护卫所为不过是皇后与言家,这位素未谋面的言束流,倒是也没有那么在意。
然而此话一出,皇后却是愣了许久。说要搭救,她倒是没有认认真真地考虑过。这些日子以来,调查言束流的下落与情况,也不过是因为得到的江湖谣言着实热烈了些。
“不急,陛下那边自然会有安排,你若是出手了,反倒会坏他的事。”若是当年能看透这一点,言昕昕便会猜到,这位皇帝为何会将他们不到一岁的孩儿丢给一个十岁左右的孩子。
眼下,或是因为不是长在自己身边,遂虽有骨肉之情,血浓于水,却到底是凉薄了太多。
护卫一愣,听出了此言何意,虽有异议却不言语。“是。”
或许,从一开始,皇帝的选择就不是言束流这个嫡长子。皇后的选择虽是被迫,却亦是最欢喜的那个。
太子之所以成了太子,不仅仅是他自己的努力而成,这是早早就注定了的结果。
所以,言束流流落在外,是必然的。所以,言束流如今的窘境,他们信与不信,都是无伤大雅的。
在宫中艰难度过这十多年的皇后,早已不是当年那个热血沸腾的江湖侠女言昕昕。如今的她,便是听见自己的儿子深陷危机之中,被人构陷并污蔑,都可以冷静地旁观而无动于衷。
待宫人离去,她缓缓倚在了床头那,有些恍惚。
为何,为何适才那人问自己要不要通知言家救人的时候,自己会犹豫呢?她想要问自己,却问不出一个答案。她想问别人,可别人又怎么会了解她的内心?
太息一声,起了身,坐在了铜镜的面前,望着那镜子里的人。花容月貌虽好,珠钗银饰不缺,粉黛之下的那颗心,却再也不是当年的那颗。
她像是认识那个镜子里的自己,却又陌生得很。“你为何可以这么狠心,连亲生儿子都不搭救一把?”
她质问的那个瞬间,便是自己也吃了惊,仿佛问得是自己,问的也不是自己。
可镜中只是虚幻一场,哪里能给她一个答案?
只是让她瞧见自己的模样,是越发的陌生和残忍罢了。
京城之中,这看似繁荣昌盛之地,无不暗潮汹涌,几大势力都在悄悄地关注言束流的动向,只为了他那所谓的嫡长子身份。
京城之外,齐国之内,又有无数潜藏的势力,在不停地试探言束流的底线,企图伤害他和他的朋友,令人发指。
可这一切,或是针对言束流,或是针对言萧家,或是针对皇家。
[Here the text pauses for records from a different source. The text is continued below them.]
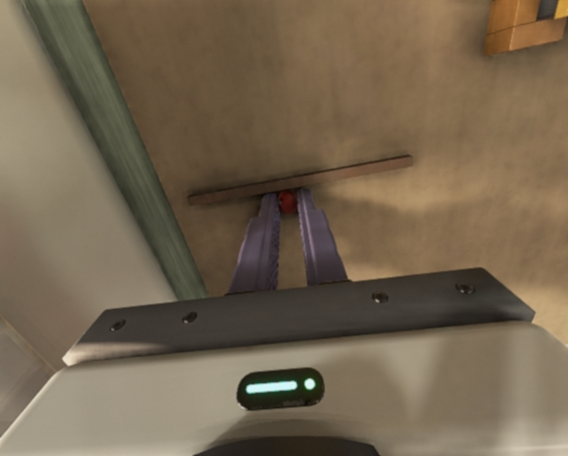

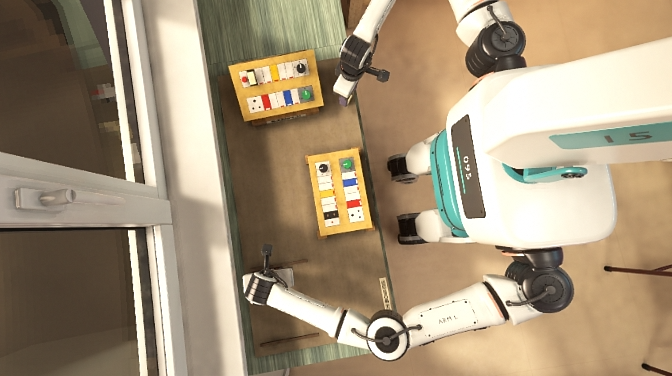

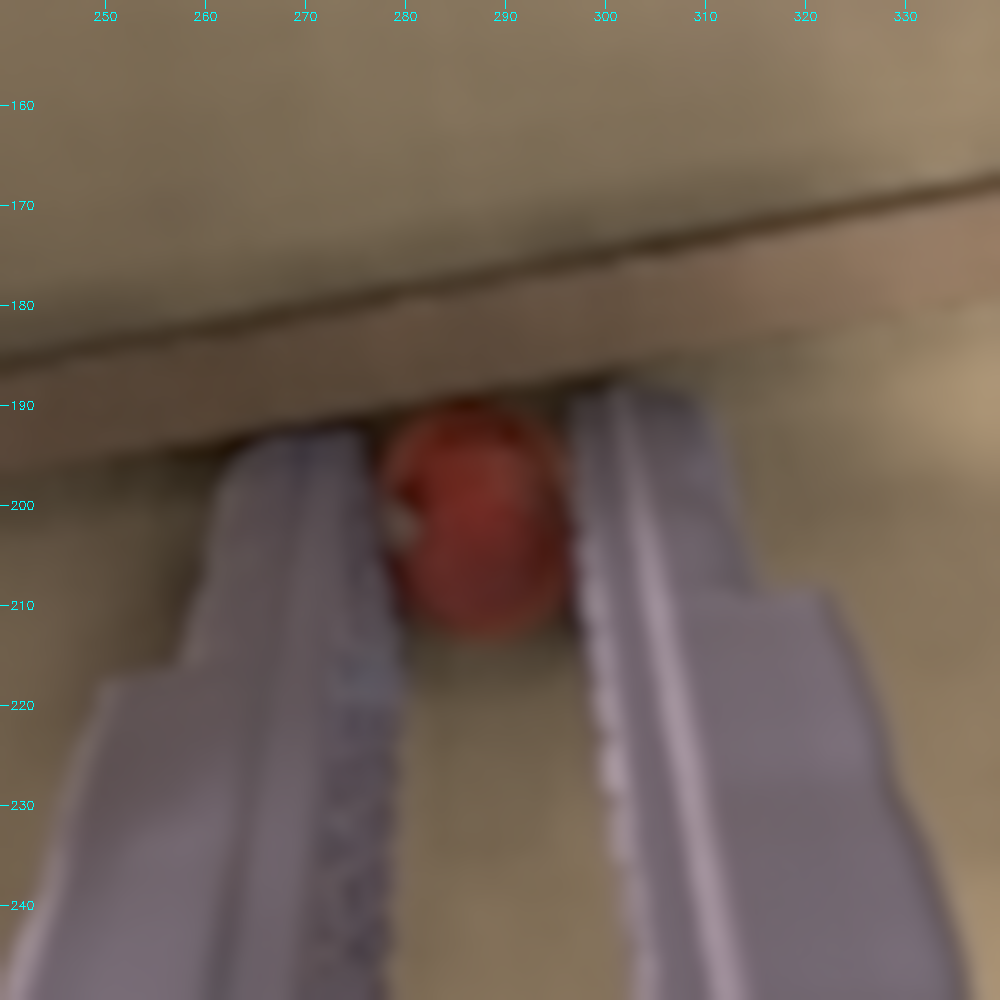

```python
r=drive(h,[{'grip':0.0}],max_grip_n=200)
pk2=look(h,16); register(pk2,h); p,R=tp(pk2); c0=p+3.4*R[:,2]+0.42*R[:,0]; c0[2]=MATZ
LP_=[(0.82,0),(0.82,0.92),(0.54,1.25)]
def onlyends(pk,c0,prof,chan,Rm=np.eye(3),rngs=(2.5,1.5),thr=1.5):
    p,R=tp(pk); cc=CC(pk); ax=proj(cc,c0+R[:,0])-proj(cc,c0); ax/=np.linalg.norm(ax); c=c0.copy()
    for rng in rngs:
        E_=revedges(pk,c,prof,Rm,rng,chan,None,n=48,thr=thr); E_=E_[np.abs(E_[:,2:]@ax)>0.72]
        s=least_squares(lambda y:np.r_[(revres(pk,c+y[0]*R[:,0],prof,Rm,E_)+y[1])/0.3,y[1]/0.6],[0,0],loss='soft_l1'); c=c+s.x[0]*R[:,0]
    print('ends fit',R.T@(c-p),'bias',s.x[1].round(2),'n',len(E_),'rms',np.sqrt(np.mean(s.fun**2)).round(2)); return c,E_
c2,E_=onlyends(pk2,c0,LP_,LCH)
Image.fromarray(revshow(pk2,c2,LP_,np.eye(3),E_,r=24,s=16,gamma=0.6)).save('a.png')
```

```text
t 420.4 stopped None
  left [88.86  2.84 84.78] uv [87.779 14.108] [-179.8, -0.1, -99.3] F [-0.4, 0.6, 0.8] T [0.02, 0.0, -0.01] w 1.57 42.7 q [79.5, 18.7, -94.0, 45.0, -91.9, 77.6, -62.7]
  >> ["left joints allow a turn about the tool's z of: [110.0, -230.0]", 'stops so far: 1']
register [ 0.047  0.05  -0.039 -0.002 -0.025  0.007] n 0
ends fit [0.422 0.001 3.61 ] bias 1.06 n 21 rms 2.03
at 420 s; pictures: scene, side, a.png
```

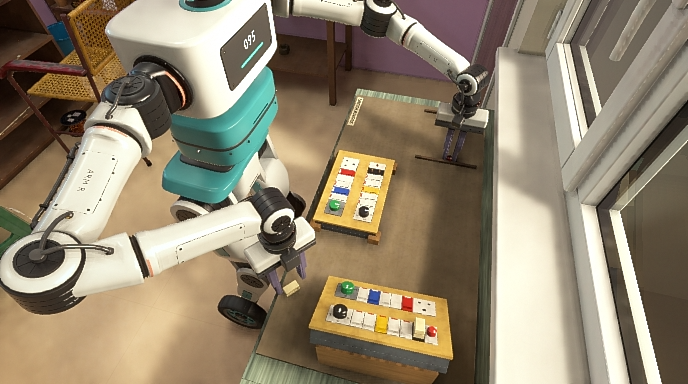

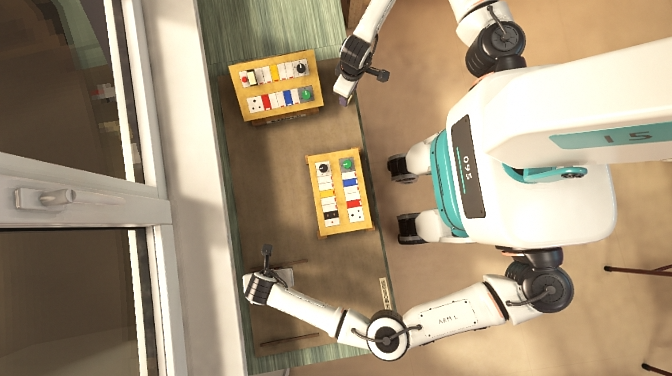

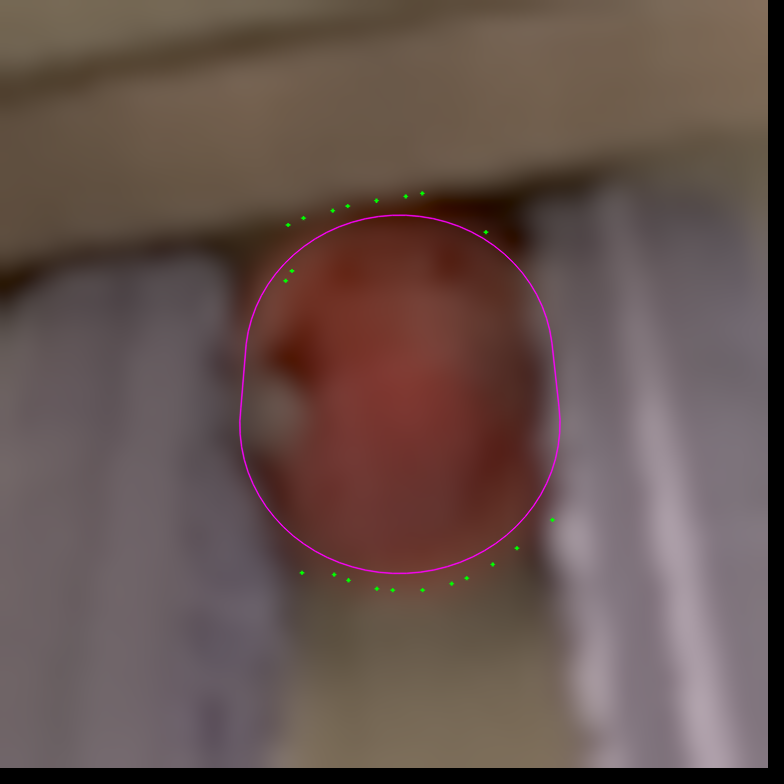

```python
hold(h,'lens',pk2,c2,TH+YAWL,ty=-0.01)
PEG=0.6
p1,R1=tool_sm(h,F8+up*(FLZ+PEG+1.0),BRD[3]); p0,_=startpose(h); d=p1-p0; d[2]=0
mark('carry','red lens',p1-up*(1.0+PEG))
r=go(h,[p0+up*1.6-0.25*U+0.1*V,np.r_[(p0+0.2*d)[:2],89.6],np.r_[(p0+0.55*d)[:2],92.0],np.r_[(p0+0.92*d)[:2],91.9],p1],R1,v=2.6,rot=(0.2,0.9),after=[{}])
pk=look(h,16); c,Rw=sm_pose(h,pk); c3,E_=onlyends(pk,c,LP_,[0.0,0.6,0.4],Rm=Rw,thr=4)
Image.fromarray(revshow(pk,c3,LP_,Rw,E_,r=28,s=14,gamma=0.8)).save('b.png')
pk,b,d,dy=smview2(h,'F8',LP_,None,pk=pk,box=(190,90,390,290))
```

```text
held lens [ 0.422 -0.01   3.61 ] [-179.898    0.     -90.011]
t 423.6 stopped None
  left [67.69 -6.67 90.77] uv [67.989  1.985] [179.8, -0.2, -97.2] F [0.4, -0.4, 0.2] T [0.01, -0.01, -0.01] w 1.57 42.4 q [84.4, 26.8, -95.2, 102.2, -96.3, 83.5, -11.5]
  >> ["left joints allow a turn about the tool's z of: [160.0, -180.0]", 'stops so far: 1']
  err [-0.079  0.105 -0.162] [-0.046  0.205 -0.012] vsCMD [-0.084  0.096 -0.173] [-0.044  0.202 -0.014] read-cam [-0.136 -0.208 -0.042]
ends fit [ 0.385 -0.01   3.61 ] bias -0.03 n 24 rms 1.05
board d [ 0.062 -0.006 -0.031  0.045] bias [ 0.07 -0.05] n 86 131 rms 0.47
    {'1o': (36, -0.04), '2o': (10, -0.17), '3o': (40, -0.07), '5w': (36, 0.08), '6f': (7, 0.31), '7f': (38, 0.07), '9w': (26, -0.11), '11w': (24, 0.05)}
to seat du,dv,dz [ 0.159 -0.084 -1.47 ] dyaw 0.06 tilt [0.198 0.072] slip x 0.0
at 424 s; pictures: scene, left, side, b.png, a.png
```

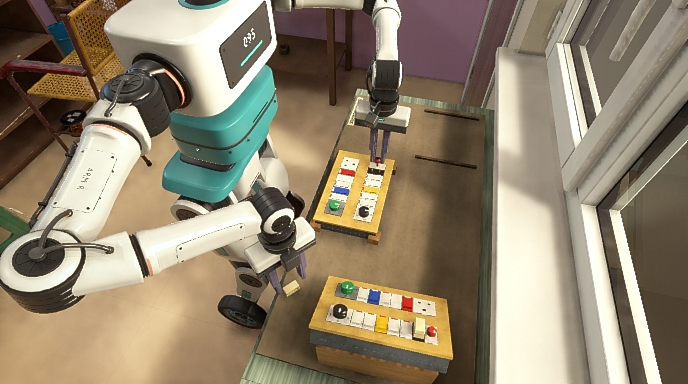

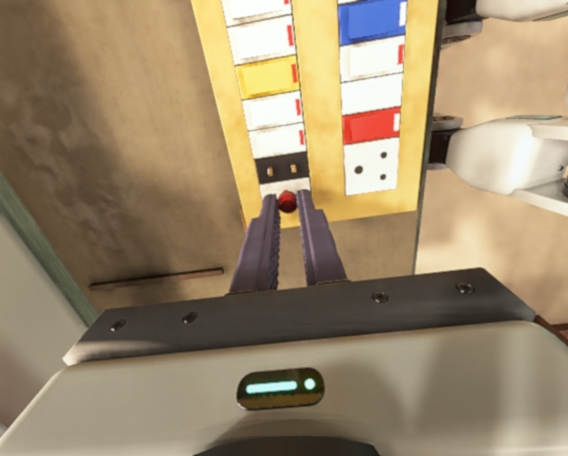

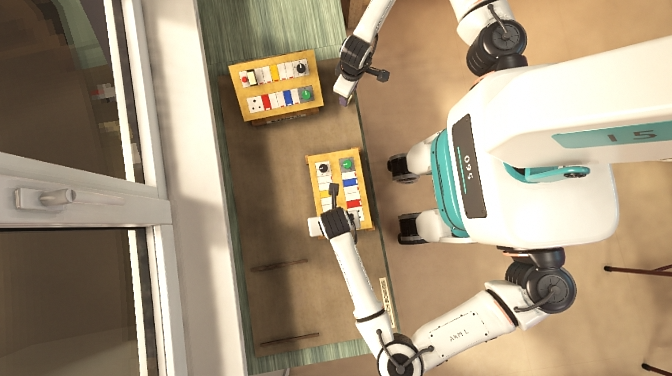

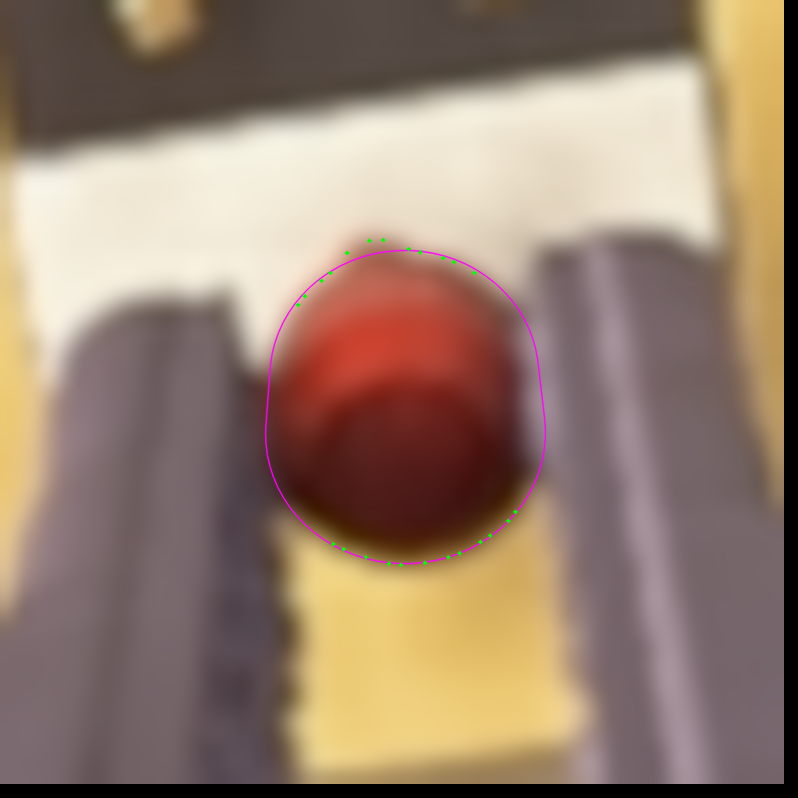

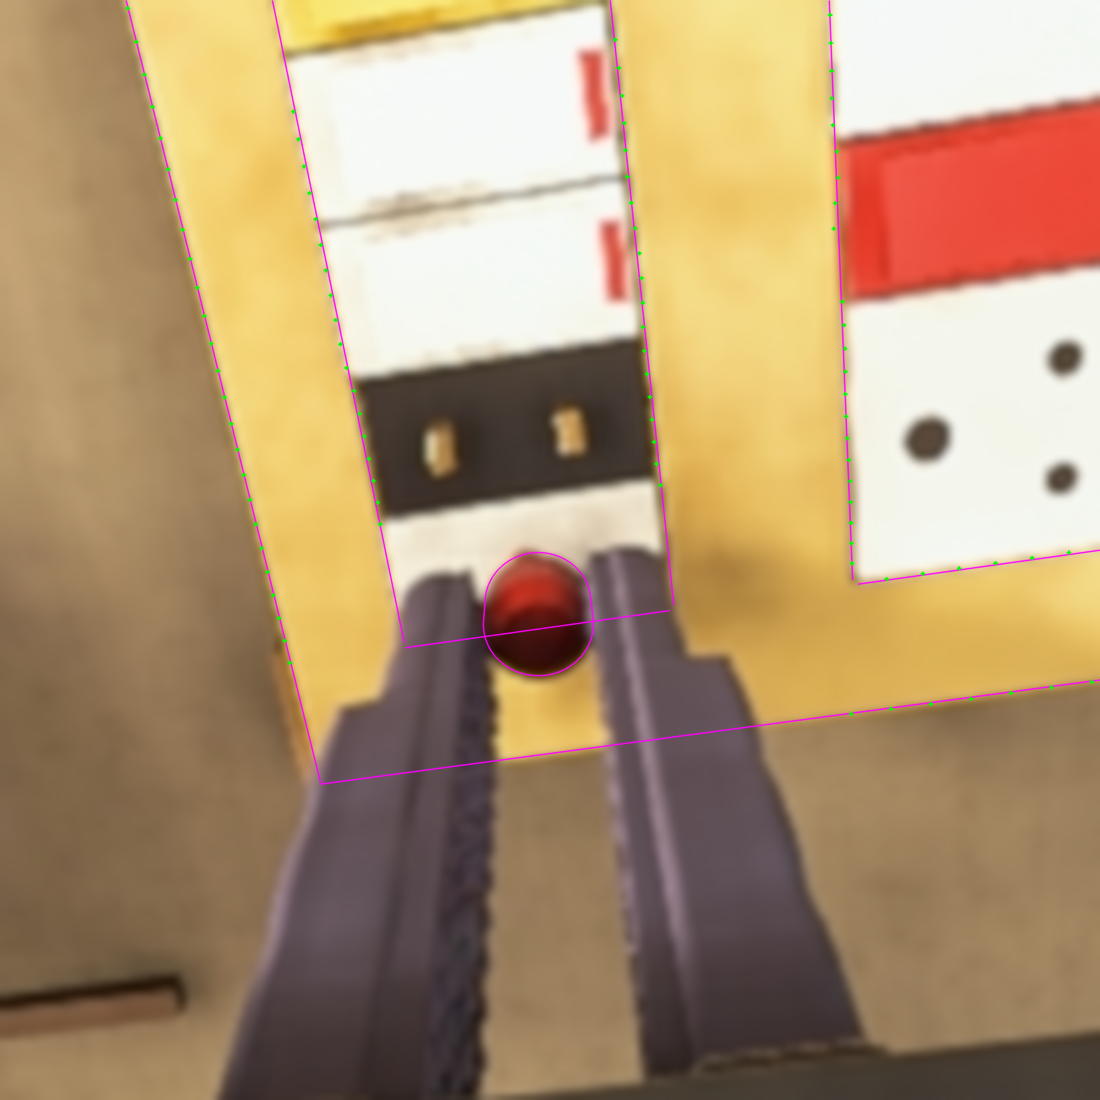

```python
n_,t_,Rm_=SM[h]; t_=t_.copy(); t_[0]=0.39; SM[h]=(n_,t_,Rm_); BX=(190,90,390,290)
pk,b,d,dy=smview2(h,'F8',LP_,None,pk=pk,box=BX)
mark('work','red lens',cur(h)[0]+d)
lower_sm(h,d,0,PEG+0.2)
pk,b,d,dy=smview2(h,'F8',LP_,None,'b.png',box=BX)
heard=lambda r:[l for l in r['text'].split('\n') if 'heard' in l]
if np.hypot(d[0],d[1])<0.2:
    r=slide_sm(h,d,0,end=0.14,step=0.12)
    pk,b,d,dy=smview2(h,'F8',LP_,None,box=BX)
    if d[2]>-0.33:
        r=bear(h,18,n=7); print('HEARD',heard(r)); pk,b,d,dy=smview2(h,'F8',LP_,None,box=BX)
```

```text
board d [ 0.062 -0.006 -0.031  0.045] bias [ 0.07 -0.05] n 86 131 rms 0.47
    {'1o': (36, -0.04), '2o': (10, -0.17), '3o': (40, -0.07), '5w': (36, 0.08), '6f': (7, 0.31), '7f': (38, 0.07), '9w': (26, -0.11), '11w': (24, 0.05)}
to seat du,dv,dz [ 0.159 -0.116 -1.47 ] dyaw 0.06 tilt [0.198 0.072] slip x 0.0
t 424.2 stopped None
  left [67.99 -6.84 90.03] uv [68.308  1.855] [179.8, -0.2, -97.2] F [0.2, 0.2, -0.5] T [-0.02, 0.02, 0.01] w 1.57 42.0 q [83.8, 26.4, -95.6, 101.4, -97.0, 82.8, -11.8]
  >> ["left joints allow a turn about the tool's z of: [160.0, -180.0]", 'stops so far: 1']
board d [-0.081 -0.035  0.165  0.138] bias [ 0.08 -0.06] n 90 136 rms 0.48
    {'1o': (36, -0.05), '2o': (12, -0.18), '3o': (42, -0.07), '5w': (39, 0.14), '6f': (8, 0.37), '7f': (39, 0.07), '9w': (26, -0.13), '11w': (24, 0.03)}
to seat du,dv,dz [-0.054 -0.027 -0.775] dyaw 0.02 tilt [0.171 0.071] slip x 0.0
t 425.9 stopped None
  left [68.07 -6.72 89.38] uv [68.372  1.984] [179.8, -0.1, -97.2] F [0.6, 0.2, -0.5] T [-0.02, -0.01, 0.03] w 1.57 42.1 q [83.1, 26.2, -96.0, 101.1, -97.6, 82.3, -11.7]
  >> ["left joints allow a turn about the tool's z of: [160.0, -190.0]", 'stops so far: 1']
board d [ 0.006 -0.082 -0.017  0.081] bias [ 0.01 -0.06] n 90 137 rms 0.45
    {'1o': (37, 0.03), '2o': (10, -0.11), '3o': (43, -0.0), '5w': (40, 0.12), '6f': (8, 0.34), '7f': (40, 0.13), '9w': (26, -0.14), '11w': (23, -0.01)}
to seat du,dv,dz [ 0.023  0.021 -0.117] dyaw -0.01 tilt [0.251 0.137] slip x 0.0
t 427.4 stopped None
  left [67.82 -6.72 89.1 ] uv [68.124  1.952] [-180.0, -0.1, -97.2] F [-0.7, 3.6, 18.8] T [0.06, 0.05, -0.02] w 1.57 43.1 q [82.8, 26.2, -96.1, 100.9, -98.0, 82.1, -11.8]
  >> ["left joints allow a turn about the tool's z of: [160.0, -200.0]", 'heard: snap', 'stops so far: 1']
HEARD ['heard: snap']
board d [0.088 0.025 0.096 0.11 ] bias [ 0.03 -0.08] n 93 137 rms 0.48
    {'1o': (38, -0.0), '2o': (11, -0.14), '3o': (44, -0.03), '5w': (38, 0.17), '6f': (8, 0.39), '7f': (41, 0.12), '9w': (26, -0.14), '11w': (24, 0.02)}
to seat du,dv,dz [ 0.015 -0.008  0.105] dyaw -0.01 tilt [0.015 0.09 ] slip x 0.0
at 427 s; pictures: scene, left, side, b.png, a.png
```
亦或是,只是皇子间的明争暗斗,亦未可知。
“娘亲,这家店的鸭子最好吃了,下次我们还来!”一家酒楼的楼下,允安与一对母子擦肩而过。
那个孩子大概五六岁的样子,紧紧地牵着他母亲的手,笑得极其灿烂。
那位夫人回以一笑,点点头:“好,浩儿说这家最好吃,便是最好的。”
虽然只是擦肩而过的一瞬间,可是允安却听见了最好听的话,看见了最温柔的画面。这样的母子情深,是皇宫中鲜少会有的。平平淡淡,却那么互相喜爱和信任。
主要是,允安虽颇受父皇母后的喜爱,一直都是无忧无虑的,可是她的同母所出的太子哥哥却并非如此。
从小受尽苛责,又对自己极其严格,怕是很少会有这般嬉笑玩闹、和父皇母后撒娇的时刻吧。
或许,皇姑姑说的是,无论如何,他们兄妹的情谊绝对不会变。